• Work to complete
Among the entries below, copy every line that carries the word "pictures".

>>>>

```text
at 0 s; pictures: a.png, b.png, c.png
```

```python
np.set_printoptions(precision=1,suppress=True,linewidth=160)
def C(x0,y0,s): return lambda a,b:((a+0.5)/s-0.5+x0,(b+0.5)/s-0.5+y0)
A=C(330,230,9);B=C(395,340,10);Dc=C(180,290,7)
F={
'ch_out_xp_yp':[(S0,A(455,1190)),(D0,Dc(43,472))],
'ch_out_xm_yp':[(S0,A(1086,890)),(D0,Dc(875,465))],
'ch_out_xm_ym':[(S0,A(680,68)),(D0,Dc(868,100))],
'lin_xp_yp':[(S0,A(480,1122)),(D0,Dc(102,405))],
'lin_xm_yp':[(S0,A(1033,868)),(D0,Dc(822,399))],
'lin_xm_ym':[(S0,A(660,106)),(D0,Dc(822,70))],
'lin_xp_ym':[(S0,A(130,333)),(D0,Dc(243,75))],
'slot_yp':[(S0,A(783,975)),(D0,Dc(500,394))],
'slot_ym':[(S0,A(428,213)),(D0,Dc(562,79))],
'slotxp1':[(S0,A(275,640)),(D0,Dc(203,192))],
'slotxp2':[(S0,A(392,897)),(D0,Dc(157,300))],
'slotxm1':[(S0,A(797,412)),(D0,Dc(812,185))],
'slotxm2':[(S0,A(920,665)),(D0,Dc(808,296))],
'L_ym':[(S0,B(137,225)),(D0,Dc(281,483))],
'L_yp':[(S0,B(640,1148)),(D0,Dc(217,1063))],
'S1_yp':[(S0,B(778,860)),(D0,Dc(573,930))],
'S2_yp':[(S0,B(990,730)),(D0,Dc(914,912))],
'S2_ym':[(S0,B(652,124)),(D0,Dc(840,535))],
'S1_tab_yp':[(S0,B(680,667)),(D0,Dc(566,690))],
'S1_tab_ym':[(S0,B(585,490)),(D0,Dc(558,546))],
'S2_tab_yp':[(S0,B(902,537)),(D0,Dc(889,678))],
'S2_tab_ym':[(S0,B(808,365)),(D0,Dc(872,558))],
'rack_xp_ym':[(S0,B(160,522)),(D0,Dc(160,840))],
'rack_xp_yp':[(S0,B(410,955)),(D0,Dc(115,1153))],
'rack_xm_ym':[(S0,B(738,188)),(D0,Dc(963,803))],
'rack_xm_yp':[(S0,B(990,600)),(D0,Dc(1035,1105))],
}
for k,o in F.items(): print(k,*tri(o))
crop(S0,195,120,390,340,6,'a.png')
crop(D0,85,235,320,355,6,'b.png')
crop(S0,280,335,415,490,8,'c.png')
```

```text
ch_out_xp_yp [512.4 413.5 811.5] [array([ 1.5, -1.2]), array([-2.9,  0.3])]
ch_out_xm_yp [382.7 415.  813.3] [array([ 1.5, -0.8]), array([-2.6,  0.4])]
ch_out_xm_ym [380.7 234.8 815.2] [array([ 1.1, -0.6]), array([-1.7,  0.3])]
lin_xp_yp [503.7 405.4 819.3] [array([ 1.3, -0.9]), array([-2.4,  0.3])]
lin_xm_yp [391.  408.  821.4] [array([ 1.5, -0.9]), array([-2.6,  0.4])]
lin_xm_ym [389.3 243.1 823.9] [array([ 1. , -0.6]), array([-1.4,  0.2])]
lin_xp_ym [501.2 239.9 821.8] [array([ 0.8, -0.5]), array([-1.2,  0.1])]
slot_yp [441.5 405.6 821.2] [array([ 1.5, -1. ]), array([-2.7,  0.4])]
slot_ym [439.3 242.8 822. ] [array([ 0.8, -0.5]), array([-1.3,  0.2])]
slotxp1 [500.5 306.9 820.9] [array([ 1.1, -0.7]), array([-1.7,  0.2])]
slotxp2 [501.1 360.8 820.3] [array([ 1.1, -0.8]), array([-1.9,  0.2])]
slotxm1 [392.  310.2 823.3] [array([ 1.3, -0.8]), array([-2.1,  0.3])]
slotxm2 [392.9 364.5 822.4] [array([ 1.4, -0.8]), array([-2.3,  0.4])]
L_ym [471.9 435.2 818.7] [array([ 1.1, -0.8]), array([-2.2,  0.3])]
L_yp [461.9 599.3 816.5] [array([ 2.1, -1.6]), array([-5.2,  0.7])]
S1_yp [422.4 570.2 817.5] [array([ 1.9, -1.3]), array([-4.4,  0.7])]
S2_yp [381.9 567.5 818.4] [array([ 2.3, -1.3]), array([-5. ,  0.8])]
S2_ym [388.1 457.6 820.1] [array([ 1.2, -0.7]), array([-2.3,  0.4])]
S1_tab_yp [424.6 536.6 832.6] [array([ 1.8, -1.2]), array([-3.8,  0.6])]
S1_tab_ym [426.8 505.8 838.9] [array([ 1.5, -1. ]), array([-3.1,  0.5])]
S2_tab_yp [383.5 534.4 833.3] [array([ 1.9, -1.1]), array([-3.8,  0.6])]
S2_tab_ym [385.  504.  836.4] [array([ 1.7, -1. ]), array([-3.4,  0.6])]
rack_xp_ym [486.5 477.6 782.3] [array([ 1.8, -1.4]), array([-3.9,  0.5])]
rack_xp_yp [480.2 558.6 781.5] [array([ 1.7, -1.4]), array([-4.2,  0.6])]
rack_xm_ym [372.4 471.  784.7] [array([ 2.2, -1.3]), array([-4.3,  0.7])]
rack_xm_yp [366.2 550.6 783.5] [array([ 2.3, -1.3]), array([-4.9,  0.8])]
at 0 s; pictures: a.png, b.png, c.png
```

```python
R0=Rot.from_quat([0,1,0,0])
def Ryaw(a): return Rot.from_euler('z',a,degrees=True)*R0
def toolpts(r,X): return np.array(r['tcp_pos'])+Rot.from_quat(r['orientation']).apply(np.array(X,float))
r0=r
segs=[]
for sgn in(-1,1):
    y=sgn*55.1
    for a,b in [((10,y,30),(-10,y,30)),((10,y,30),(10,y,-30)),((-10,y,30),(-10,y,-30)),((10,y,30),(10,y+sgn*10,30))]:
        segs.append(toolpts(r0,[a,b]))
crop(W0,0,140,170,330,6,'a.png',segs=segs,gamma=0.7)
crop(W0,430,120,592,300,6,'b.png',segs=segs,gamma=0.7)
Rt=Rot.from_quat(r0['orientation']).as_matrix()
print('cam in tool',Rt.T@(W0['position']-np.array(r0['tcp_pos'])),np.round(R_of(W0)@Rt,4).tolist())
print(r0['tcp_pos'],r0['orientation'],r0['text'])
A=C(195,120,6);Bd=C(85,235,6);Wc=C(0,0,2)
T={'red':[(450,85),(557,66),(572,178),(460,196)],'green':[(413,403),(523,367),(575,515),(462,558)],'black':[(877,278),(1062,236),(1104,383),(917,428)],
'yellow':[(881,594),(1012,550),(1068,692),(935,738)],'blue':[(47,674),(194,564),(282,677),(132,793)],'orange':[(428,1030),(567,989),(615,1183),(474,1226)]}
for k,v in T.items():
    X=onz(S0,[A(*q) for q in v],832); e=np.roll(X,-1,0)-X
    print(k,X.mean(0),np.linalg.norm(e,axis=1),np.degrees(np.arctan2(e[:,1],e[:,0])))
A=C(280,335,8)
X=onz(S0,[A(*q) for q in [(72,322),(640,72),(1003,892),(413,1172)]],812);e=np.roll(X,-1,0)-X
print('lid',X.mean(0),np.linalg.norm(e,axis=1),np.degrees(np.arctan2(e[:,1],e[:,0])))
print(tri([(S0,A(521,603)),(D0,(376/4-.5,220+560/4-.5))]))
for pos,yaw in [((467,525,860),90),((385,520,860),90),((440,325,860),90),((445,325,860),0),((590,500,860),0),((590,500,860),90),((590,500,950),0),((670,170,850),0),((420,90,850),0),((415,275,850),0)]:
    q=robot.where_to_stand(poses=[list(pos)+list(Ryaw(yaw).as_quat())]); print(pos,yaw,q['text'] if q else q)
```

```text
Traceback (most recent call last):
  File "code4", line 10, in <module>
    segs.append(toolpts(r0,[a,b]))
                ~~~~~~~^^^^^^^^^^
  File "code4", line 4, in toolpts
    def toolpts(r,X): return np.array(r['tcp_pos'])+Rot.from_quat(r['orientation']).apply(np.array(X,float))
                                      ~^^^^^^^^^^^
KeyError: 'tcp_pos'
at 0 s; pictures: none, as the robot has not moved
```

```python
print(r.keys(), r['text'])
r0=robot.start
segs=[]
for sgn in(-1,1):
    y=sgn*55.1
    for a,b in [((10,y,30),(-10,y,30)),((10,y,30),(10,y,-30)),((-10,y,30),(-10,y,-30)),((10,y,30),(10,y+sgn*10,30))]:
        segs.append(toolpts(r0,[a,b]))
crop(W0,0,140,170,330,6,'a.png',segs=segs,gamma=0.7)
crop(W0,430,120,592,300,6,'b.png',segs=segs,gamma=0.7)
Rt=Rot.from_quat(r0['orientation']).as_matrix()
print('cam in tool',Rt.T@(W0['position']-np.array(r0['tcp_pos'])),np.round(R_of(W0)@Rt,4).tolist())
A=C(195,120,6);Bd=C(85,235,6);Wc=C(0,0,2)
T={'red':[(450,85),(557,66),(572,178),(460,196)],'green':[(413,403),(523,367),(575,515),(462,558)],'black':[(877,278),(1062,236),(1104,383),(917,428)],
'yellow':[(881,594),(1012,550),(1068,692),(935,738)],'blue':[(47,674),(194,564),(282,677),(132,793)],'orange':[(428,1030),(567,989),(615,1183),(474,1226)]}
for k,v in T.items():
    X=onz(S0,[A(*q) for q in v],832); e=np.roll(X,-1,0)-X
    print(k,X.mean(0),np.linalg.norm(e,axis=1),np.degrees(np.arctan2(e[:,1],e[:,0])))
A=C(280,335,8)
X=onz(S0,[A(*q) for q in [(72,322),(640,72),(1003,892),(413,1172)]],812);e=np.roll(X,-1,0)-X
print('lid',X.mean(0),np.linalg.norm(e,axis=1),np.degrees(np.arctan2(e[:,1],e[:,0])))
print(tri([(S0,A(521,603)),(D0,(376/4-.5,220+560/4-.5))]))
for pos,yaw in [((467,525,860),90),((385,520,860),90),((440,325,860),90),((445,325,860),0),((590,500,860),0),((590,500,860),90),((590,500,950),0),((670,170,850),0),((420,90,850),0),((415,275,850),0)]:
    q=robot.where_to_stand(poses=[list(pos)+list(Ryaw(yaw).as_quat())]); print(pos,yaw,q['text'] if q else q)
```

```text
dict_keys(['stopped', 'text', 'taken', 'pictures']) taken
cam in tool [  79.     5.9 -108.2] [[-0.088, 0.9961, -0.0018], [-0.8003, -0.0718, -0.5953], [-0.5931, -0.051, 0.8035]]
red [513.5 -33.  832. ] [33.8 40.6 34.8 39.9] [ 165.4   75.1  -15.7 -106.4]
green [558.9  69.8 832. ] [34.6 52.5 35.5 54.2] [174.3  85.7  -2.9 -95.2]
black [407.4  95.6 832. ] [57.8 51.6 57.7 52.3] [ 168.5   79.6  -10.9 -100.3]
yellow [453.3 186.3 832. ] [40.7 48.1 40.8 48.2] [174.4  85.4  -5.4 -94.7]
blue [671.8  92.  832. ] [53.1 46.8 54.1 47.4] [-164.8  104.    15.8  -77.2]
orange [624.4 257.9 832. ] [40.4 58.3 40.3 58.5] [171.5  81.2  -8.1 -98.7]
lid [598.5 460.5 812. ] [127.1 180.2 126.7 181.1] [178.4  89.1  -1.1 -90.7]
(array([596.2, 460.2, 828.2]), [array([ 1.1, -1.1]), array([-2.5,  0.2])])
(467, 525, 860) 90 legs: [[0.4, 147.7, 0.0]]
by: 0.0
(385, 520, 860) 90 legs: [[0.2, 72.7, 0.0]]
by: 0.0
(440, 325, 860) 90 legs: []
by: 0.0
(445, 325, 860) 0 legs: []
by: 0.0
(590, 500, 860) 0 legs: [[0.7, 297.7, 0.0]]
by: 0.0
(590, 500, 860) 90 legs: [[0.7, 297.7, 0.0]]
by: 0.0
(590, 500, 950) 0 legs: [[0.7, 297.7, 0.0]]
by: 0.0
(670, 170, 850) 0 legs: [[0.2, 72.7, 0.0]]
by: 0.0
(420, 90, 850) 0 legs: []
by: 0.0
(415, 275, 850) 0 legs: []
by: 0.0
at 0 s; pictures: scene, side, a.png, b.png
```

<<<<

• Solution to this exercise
at 0 s; pictures: a.png, b.png, c.png
at 0 s; pictures: a.png, b.png, c.png
at 0 s; pictures: none, as the robot has not moved
dict_keys(['stopped', 'text', 'taken', 'pictures']) taken
at 0 s; pictures: scene, side, a.png, b.png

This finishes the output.